電気料金の高騰と共に注目を浴びる自家発電型太陽光発電所

電気料金の変化

電気料金の変化

出典:資源エネルギー庁 広報パンフレット 日本のエネルギー2022

 昨今、電気代を含む光熱費が高まる傾向にあります。

 

 言うまでもなく電気は多くの産業にとって、欠かせないものです。規模が大きい産業ほど、消費する電気も多くなります。単価で数円上がるだけでも、年間の電気料金は無視できない額になるケースもありますね。

 

 少しでも電気コストを下げようと、省エネに励む事業者さんは少なくないでしょう。しかし、これまで十分に省エネに取り組み続けてきた企業さんが大半でしょう。そうなると、さらなる省エネには限界が見えてきます。

 

 電気代の高騰と共に注目されるのが、自家消費型の太陽光発電所です。自ら電気を産み出し、自ら消費することで、電気代をコントロールする方法です。いわば、自産自消の運用ですね。


 キーワードはズバリ、省エネから創エネへのシフト転換です。

自家消費型太陽光発電所とは

 自家消費型太陽光発電所とは、その名のとおり、自社の建物の屋上などの隙間スペースに太陽光を設置し、発電した電気を自社で使用するスタイルです。

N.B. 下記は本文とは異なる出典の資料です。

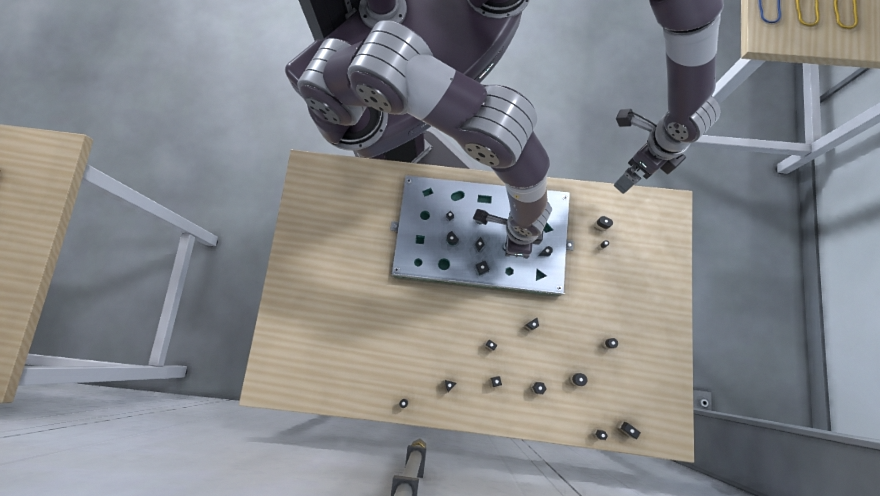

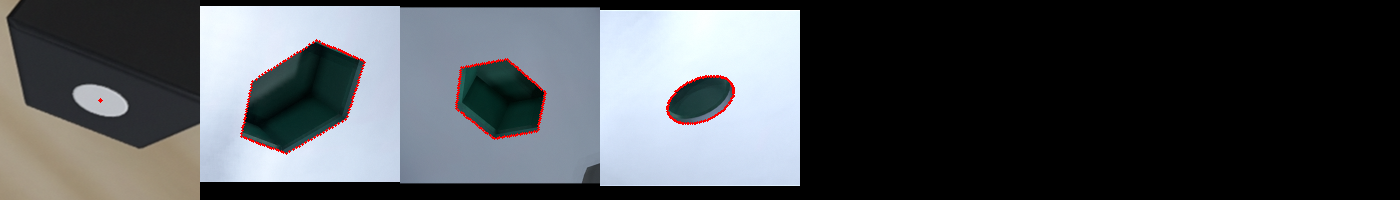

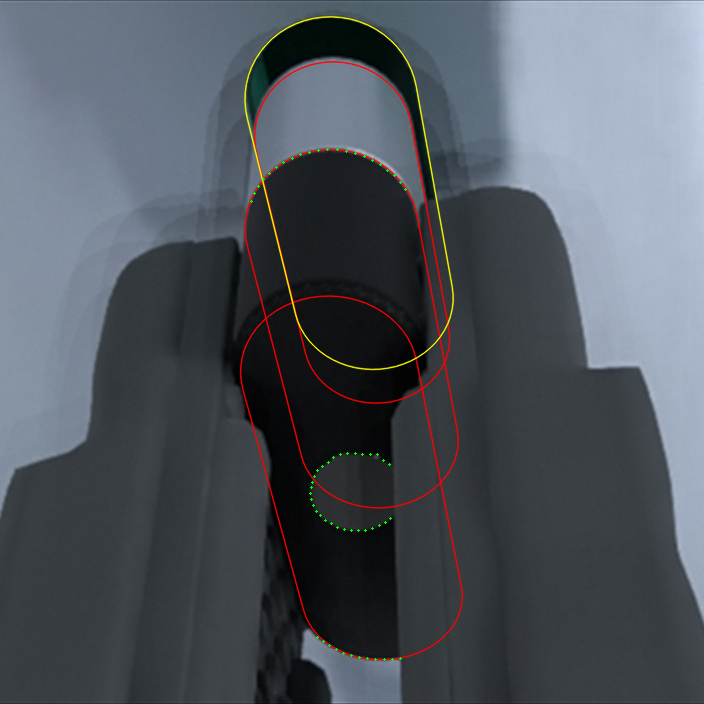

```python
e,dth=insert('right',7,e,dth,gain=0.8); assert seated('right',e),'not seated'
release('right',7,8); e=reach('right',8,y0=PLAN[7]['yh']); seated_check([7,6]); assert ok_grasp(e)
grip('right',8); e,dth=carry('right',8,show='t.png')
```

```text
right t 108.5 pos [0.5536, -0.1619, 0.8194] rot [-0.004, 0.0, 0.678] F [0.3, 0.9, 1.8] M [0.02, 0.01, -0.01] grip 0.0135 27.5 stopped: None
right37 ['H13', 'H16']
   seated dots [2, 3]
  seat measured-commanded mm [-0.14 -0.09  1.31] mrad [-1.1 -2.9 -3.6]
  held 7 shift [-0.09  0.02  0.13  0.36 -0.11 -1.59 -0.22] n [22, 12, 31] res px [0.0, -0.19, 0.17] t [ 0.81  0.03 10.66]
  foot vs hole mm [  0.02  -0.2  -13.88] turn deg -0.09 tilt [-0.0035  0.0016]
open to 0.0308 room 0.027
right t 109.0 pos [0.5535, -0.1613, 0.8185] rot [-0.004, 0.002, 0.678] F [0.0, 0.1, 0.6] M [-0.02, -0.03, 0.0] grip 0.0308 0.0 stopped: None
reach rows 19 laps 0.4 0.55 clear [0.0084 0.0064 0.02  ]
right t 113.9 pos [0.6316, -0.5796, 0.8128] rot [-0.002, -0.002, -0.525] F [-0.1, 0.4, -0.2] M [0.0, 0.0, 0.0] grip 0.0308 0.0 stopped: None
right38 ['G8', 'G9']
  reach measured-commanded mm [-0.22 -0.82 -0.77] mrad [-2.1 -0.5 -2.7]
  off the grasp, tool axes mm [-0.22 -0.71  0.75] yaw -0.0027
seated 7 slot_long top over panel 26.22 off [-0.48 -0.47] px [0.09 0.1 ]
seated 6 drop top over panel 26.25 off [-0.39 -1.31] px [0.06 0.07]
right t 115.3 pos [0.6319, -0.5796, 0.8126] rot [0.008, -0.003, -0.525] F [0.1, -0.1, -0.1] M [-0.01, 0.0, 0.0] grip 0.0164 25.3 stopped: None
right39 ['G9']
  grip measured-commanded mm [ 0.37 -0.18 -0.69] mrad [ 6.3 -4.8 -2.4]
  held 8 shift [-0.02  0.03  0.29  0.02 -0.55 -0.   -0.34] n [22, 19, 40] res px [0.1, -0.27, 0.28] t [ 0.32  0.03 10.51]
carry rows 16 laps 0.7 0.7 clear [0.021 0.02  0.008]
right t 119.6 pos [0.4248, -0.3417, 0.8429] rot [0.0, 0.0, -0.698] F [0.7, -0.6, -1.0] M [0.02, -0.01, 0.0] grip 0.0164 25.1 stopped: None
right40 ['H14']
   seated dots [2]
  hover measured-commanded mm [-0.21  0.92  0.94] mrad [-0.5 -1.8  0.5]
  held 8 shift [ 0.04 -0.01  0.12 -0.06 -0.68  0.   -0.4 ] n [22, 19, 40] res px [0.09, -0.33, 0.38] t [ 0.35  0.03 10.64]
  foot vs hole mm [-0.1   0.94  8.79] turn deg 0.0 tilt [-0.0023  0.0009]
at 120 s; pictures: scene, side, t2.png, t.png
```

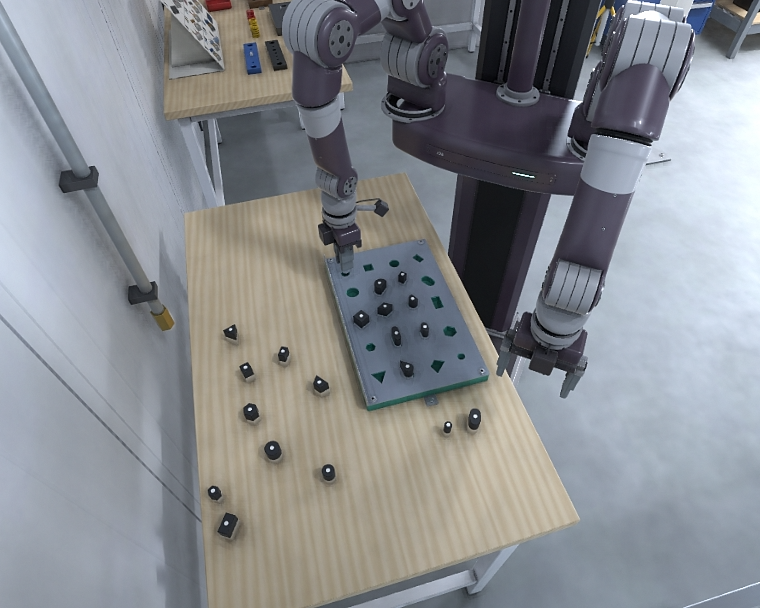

 昼間の電気は太陽光で賄い、足りない分や夜間の分は従来通り電気事業者から購入します。

 

 自家消費型とよく対比されるのがPPA(Power Purchase Agreement)です。


 PPAは自社の屋根などに第三者が所有する太陽光発電所を設置します。初期費用や維持費は不要で導入しやすいです。ただし、電気代は設置した第三者に支払う形になります。また、後述する優遇税制などのメリットが受けられないことや、長期的な契約が足かせとなることもあります。

 

 初期費用を抑えるだけならばPPA、トータルでより大きな利益が見込めるのが自家消費型ととらえるのが良いでしょう。

太陽光発電そのもののメリット

 太陽光発電のメリットについて簡単に触れておきます。他の再生可能エネルギーと比べて、次のようなメリットがあります。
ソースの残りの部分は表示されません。